Author:Thomas Page McBee [McBee, Thomas Page]
Language: eng
Format: azw3
Publisher: Scribner
Published: 2018-08-13T16:00:00+00:00

What If I Fail?

* * *

The qualifying spar took place at the very edge of winter. If I couldn’t win, I told myself, as I walked through Chinatown early on Sunday morning, at least I wouldn’t die.

I knew I was of particular focus: I started late, trained less, sparred next to not at all, switched coaches the week before, and was matched at the last minute with a guy who had at least ten pounds on me. Danny reminded me, daily, that my only job was to “put on a good show.” But we both knew that if I couldn’t hold my own, I wouldn’t be cleared to fight.

When I arrived, Haymakers had shut Church’s down, so the regulars were gone. It was just us charity guys in our fancy gear, half-jacked and mostly male. Guys bounced on the balls of their feet. A lot of fighters talked cheerfully to their opponents, and coaches shot the shit along the walls, hanging back and watching.

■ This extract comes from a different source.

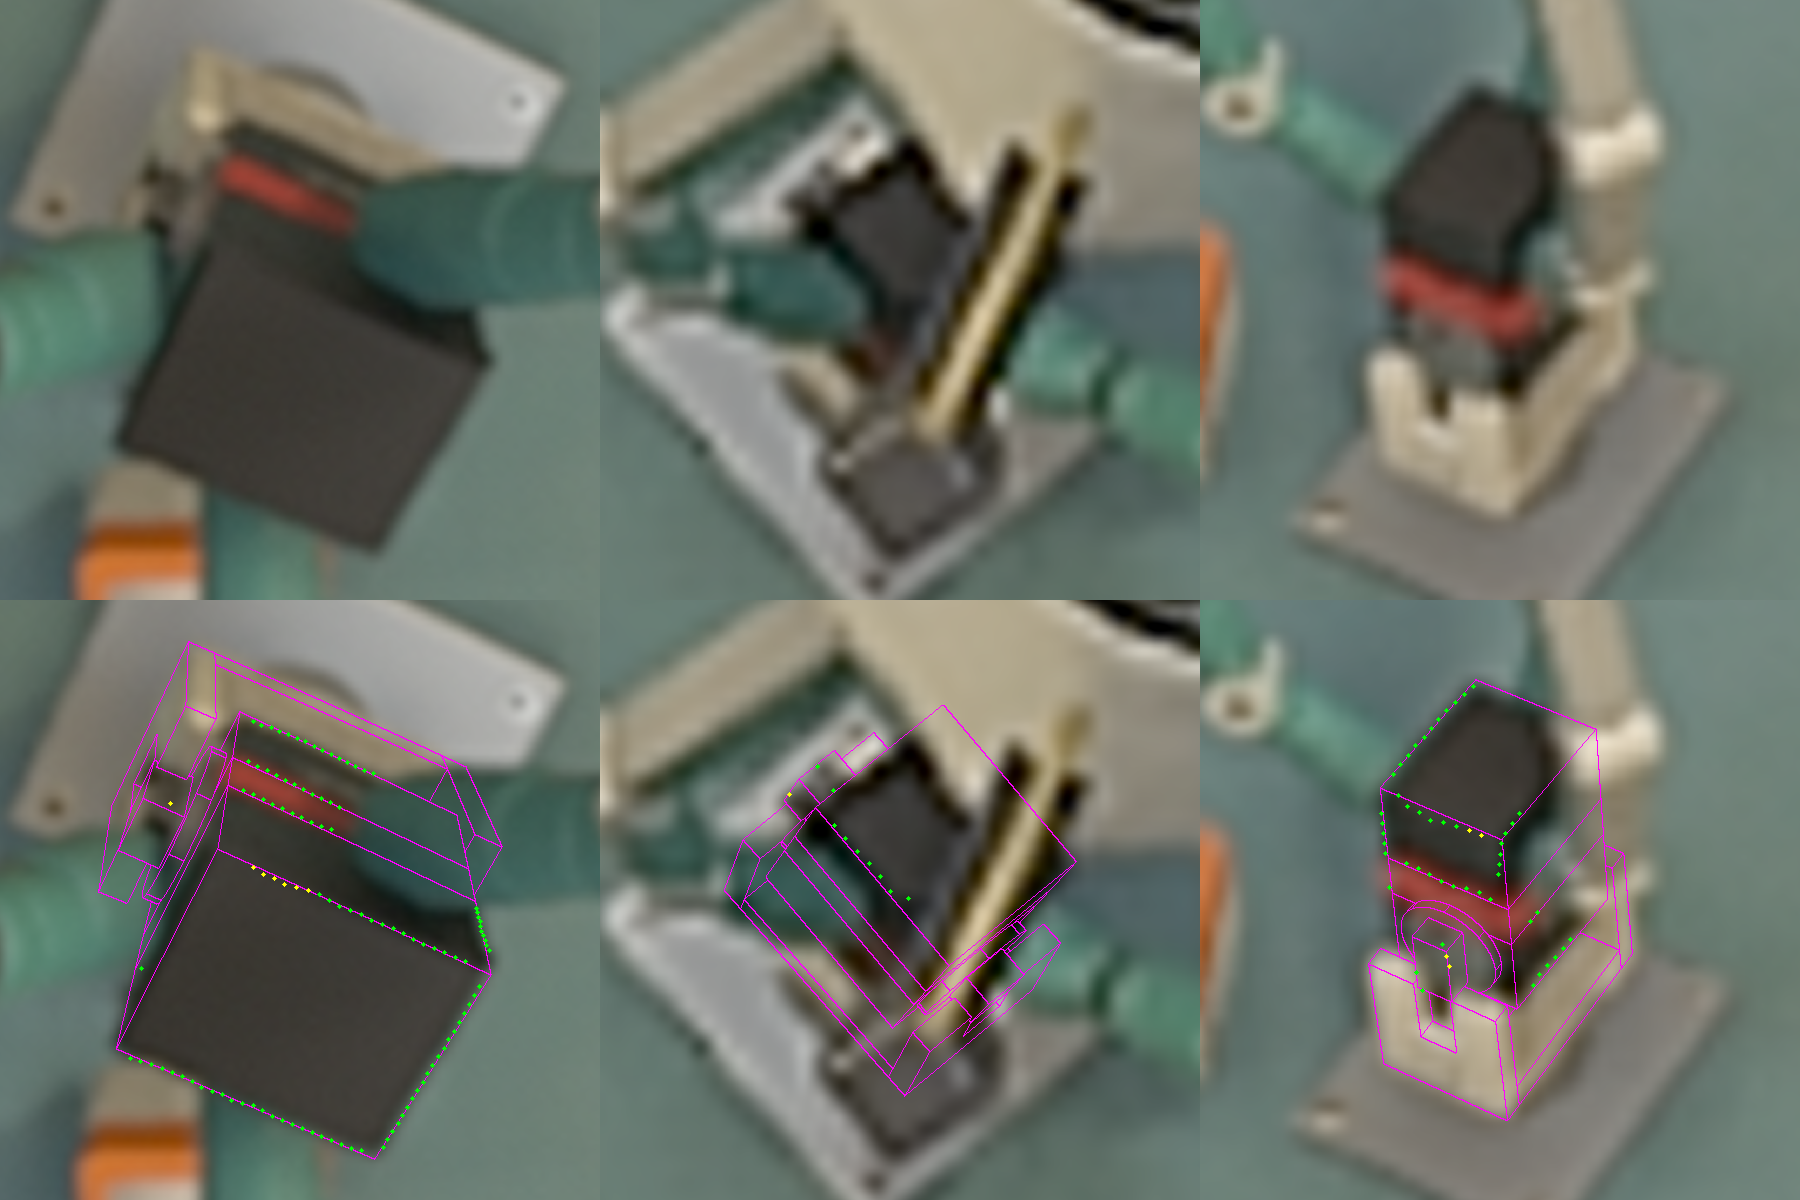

Eric arrived and I made a split-second assessment: He was definitely heavier than me, though shorter, which meant I probably had better reach—an advantage. We both sported beards, and he wore a backward baseball cap. In contrast to the jovial mood, he sat by himself in stony silence. I, meanwhile, tried not to look as scared as I felt.

The vibe was strange, as most of the fighters seemed to struggle with the masculine expectation that required they both not take things too seriously (the “civilized” take: “It’s a charity match!”) and that they prove to the other guy how serious they really were.

Errol was also there, looking more somber than the rest of them, with Larissa. When he texted me to ask what he’d done wrong, I was sorry for the casual way I’d told him I’d found a new coach. It didn’t cross my mind that I was, effectively, firing him, and I hadn’t even had the decency to tell him why.

I was surprised at my own thoughtlessness, and the foreboding I felt seeing him. I’d assumed, as I’d been trained to, that he’d shake it off. He was a guy, wasn’t he?

But I could see, in his striving and perfectionism, the way he also did not quite belong. He’d been hard on me, but not unkind: he’d called me “champ” and checked on me when I was sick. He was even, when I’d dropped him, arranging a sparring session with a coach at a different gym, no easy task. It was easy to tell myself a story about how he’d let me down because he didn’t see me, but that wasn’t quite true.

Watching him huddled up with Larissa reminded me of the moment after our core drills, a week before our last training session, when Errol stopped me on my way to the locker room.

“If I was a bit of an asshole just now, I’m sorry,” he said. “I had a tough day.”

I’d been so stunned, I hadn’t responded. I could count on one hand how often a man had apologized to me, for anything.